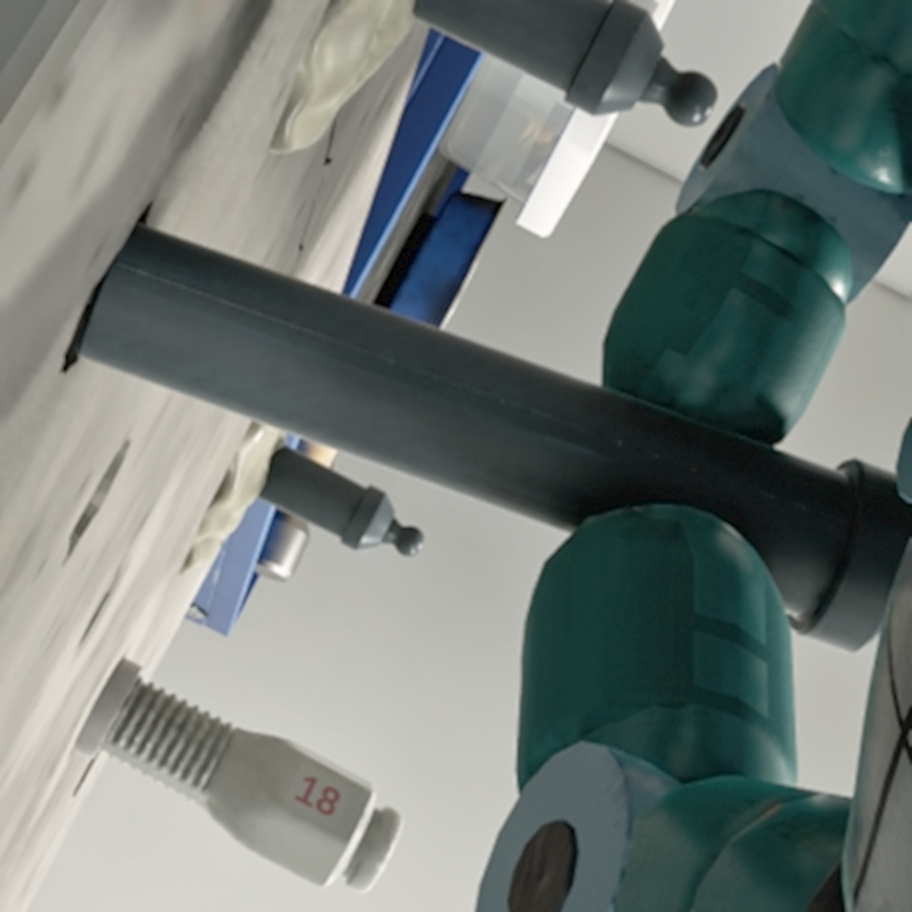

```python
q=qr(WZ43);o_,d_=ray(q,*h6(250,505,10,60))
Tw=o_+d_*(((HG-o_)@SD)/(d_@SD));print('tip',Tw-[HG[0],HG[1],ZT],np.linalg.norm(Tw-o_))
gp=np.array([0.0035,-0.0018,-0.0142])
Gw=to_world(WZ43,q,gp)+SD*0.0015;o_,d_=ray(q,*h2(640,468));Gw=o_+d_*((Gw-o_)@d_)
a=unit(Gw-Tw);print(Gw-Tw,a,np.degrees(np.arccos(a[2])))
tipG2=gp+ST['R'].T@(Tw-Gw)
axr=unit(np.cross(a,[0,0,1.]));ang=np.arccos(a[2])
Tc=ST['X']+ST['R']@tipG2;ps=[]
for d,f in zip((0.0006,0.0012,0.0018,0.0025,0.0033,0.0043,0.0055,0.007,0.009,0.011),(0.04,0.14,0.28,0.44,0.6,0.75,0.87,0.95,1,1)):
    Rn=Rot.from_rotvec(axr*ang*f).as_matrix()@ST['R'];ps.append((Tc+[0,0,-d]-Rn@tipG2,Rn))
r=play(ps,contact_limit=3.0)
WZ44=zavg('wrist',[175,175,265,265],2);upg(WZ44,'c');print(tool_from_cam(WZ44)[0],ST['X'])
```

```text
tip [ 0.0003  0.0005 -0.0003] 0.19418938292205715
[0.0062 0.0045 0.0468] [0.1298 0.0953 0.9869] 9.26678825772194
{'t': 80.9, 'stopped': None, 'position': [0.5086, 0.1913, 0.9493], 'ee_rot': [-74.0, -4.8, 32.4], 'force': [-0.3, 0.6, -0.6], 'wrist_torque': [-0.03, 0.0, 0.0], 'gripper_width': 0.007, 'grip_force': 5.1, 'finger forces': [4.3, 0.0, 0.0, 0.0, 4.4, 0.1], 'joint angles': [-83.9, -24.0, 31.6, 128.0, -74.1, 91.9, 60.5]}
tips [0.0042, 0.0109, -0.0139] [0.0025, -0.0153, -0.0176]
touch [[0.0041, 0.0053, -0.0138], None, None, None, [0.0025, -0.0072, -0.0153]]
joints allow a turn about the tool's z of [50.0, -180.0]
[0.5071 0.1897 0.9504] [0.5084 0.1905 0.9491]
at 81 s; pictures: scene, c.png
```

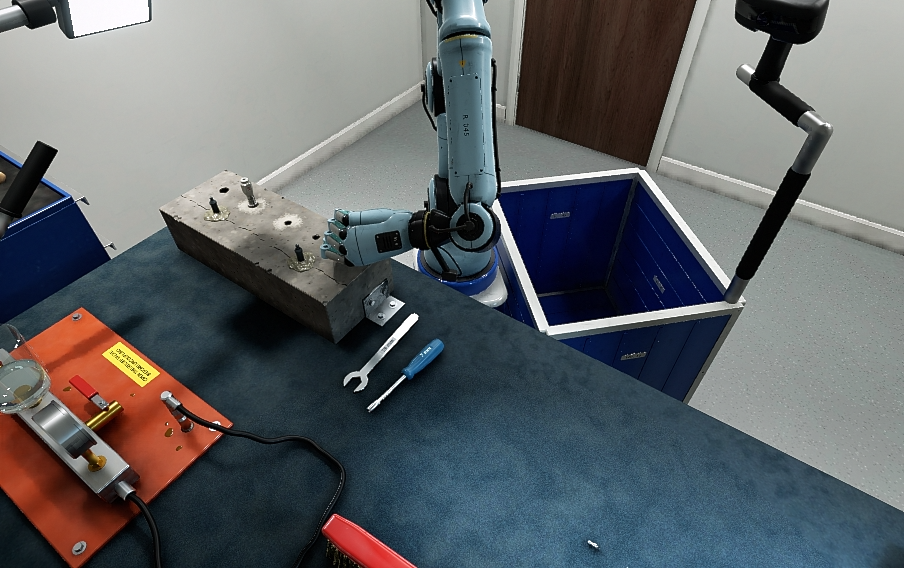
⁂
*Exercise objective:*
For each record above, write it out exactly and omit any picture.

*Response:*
```python
q=qr(WZ43);o_,d_=ray(q,*h6(250,505,10,60))
Tw=o_+d_*(((HG-o_)@SD)/(d_@SD));print('tip',Tw-[HG[0],HG[1],ZT],np.linalg.norm(Tw-o_))
gp=np.array([0.0035,-0.0018,-0.0142])
Gw=to_world(WZ43,q,gp)+SD*0.0015;o_,d_=ray(q,*h2(640,468));Gw=o_+d_*((Gw-o_)@d_)
a=unit(Gw-Tw);print(Gw-Tw,a,np.degrees(np.arccos(a[2])))
tipG2=gp+ST['R'].T@(Tw-Gw)
axr=unit(np.cross(a,[0,0,1.]));ang=np.arccos(a[2])
Tc=ST['X']+ST['R']@tipG2;ps=[]
for d,f in zip((0.0006,0.0012,0.0018,0.0025,0.0033,0.0043,0.0055,0.007,0.009,0.011),(0.04,0.14,0.28,0.44,0.6,0.75,0.87,0.95,1,1)):
    Rn=Rot.from_rotvec(axr*ang*f).as_matrix()@ST['R'];ps.append((Tc+[0,0,-d]-Rn@tipG2,Rn))
r=play(ps,contact_limit=3.0)
WZ44=zavg('wrist',[175,175,265,265],2);upg(WZ44,'c');print(tool_from_cam(WZ44)[0],ST['X'])
```

```text
tip [ 0.0003  0.0005 -0.0003] 0.19418938292205715
[0.0062 0.0045 0.0468] [0.1298 0.0953 0.9869] 9.26678825772194
{'t': 80.9, 'stopped': None, 'position': [0.5086, 0.1913, 0.9493], 'ee_rot': [-74.0, -4.8, 32.4], 'force': [-0.3, 0.6, -0.6], 'wrist_torque': [-0.03, 0.0, 0.0], 'gripper_width': 0.007, 'grip_force': 5.1, 'finger forces': [4.3, 0.0, 0.0, 0.0, 4.4, 0.1], 'joint angles': [-83.9, -24.0, 31.6, 128.0, -74.1, 91.9, 60.5]}
tips [0.0042, 0.0109, -0.0139] [0.0025, -0.0153, -0.0176]
touch [[0.0041, 0.0053, -0.0138], None, None, None, [0.0025, -0.0072, -0.0153]]
joints allow a turn about the tool's z of [50.0, -180.0]
[0.5071 0.1897 0.9504] [0.5084 0.1905 0.9491]
at 81 s; pictures: scene, c.png
```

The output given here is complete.